Dreyfus asks and answers his own question then, about why this is so. The short answer is that doc automation is not always simple, especially when you need coded elements and fiddly methodologies that soak up a lot of time, or have formats that don’t easily mesh with how lawyers really work, i.e. smooth integrations with Word.

But again, this is not the most fascinating part. The bigger question is why should lawyers do anything other than be lawyers?

Which in turn begs the question: what is ‘a lawyer’ and what are the outer limits of their employment duties? What should we expect ‘a lawyer’ to do, and what should we not expect them to do?

I.e. just because a lawyer can do X, should they do X? Here’s some thoughts.

The Division of Legal Labour

In many ways the above question goes to the heart of everything that is happening now in the world of legal technology.

Legal technology today is asking: can we relieve lawyers of the mundane, the process tasks, the admin work, the secretarial chores, the basic functionary tasks, the operational, the repetitive, the automatable….?

Can we allow lawyers to focus on what they are meant to be good at?

And what is that? For this site, here’s a few things that seem to be what a lawyer is meant to be good at (and the list is surely longer….) – thinking for you on matters where you are not an expert; leveraging their knowledge not just of the law on a factual basis, but adding in their actual human experience of how things work in the legal world and thereby adding value that no-one else could; taking responsibility for providing a solution to your problem and staying with you until it is resolved properly. And of course being someone you can trust; who at least can show some element of human understanding of our personal situation; and hopefully someone who also doesn’t charge you what looks to be an unnecessarily large fee or work in a highly inefficient way.

But, how is a lawyer to be this professional superhero when they are weighed down by a hundred mundane tasks, all of which take time? And – for now – time is money, hence they end up making themselves far more expensive than they need to be.

(And, of course, if lawyers can quickly and easily speed up the process of doc creation then this is one way of changing things.)

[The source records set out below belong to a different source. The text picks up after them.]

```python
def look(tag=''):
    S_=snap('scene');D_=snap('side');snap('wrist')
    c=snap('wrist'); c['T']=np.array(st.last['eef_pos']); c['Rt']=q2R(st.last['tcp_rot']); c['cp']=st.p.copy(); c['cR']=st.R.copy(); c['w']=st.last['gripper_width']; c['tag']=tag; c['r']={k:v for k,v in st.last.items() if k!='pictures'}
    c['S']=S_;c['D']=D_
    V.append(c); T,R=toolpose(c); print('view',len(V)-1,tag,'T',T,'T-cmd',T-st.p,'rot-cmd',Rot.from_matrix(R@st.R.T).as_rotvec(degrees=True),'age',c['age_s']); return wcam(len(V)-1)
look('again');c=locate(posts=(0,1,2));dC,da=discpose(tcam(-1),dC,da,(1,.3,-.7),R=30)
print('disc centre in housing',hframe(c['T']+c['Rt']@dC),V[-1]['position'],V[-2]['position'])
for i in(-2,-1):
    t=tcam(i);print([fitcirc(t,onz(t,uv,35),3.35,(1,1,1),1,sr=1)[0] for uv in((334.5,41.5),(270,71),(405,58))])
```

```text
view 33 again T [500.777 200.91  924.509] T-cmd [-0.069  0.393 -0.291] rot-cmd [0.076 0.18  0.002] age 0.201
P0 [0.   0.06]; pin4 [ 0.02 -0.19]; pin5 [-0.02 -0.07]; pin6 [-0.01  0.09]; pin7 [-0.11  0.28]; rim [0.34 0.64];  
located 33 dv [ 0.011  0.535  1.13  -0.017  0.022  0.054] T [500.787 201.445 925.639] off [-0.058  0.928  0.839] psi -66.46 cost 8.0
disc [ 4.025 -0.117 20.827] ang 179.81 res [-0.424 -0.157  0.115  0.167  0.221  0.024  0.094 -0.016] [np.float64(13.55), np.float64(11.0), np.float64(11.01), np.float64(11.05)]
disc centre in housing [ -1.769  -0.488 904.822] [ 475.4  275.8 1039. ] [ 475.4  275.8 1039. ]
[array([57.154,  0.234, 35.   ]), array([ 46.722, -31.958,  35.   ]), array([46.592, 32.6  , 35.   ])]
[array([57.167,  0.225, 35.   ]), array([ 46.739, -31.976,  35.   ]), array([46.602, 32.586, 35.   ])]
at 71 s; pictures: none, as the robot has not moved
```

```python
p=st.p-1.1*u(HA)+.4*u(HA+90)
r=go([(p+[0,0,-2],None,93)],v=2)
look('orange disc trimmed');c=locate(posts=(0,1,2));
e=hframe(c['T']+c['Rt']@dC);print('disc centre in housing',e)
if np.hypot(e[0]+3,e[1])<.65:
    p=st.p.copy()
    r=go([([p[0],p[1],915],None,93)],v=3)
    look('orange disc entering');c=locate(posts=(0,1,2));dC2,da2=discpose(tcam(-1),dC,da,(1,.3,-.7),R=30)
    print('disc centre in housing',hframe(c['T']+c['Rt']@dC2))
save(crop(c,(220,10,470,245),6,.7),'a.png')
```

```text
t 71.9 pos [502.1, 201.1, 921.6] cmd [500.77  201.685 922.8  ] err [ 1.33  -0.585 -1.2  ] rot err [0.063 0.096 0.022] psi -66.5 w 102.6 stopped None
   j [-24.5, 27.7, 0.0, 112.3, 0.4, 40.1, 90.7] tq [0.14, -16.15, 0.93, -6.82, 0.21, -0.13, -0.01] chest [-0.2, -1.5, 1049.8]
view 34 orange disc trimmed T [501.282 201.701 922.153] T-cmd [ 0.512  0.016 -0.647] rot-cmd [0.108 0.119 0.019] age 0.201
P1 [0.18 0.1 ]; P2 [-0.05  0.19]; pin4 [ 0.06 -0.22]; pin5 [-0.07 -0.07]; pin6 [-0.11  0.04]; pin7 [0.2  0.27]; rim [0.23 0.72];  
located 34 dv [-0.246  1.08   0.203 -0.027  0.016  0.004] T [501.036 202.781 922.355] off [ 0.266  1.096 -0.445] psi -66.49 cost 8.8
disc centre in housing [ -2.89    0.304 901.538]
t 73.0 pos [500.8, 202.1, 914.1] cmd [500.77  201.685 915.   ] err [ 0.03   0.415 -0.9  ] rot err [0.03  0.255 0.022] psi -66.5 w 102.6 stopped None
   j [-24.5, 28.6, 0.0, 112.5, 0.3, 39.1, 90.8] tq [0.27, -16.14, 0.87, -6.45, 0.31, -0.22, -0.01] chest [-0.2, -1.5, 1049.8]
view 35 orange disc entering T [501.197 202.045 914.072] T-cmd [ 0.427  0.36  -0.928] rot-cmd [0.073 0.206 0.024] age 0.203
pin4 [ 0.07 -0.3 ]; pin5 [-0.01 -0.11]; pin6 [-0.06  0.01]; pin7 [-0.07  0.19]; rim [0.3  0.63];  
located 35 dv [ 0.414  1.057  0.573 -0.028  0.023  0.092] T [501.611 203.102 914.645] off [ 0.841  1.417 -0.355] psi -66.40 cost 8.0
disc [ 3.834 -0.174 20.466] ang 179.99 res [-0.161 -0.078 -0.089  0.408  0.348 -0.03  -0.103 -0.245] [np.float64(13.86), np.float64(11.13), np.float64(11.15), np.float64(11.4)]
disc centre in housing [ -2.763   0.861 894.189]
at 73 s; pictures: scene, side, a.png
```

But, maybe they don’t want to be these super-efficient, yet also very human professionals? Let’s get to the heart of the matter: do lawyers enjoy being immersed in process work that soaks up their time (and indirectly their clients’ money)?

Artificial Lawyer recalls a conversation with a painter and decorator many years ago. The decorator was asked if he ever found it a bit dull, painting wall after wall in white paint – which constituted the vast majority of the work he did for clients across London? To which he replied: ‘No, I enjoy it. It’s a bit like meditation.’

In this case, the monotony of the process was seen as good, at least for this particular person. But then, the painter didn’t need to interact much with clients or engage much with anything other than the paint pot, the paint brush and the wall. His life was all very Zen.

The value in their work was literally their ability to uniformly and consistently apply paint to surfaces with a kind of robotic persistence.

Each to their own, and value is in the eye of the beholder, but still….a lawyer’s day job is more complex – or at least we’d hope so. And if not, then why on Earth is it a regulated profession that costs a fortune to qualify into?

‘And the point is…?’ you ask.

The point is that one of the key purposes of technology is to relieve humanity of labour that we’d rather not invest ourselves in. From washing machines, to spell checking software, the basic logic is the same: save time, save personal energy, do something more valuable for you and society, and hopefully whatever else you do instead will be more enjoyable too.

Very Zen…

Which leads us to something of a quandary. We want lawyers to be efficient and provide value, i.e. not waste their energy and experience doing process tasks. But, we also are not totally clear about what they personally should be doing to alleviate this inefficiency.

I.e. we want lawyers to slice off that wasted activity, but do we want them to be responsible for removing it? Or is that someone else’s job? I.e. now a law firm needs to pay someone else to do these things that reduce inefficiency, which creates cost to the business, which now must be paid for by the client.

If we take the lawyer automating their own docs example: although the lawyer can now do it, should they do it? Do we need to expect lawyers to be responsible for personally reducing their own inefficiency, or should we instead expect their employed support team, or external vendors and consultants, to do it for them?

The Specialisation of Legal Labour

A commercial law firm is a smorgasbord of different types of legal labour, ranging from hand-holding clients, to negotiation, to litigating, to legal research, to doc review, to knowledge management, to project management, to fee prediction, to business development, to public relations, to the raft of tech-related aspects of the job…..and the list goes on. Some tasks are done by lawyers, other by ‘associated professionals’, i.e. the support team.

But, they all have one end goal: to make money for the owners of the business via the sale of legal products and services. (For inhouse teams it’s different: to help the owners of the business to keep making money via the management of its ongoing legal issues. But, both revolve around making money for the business.)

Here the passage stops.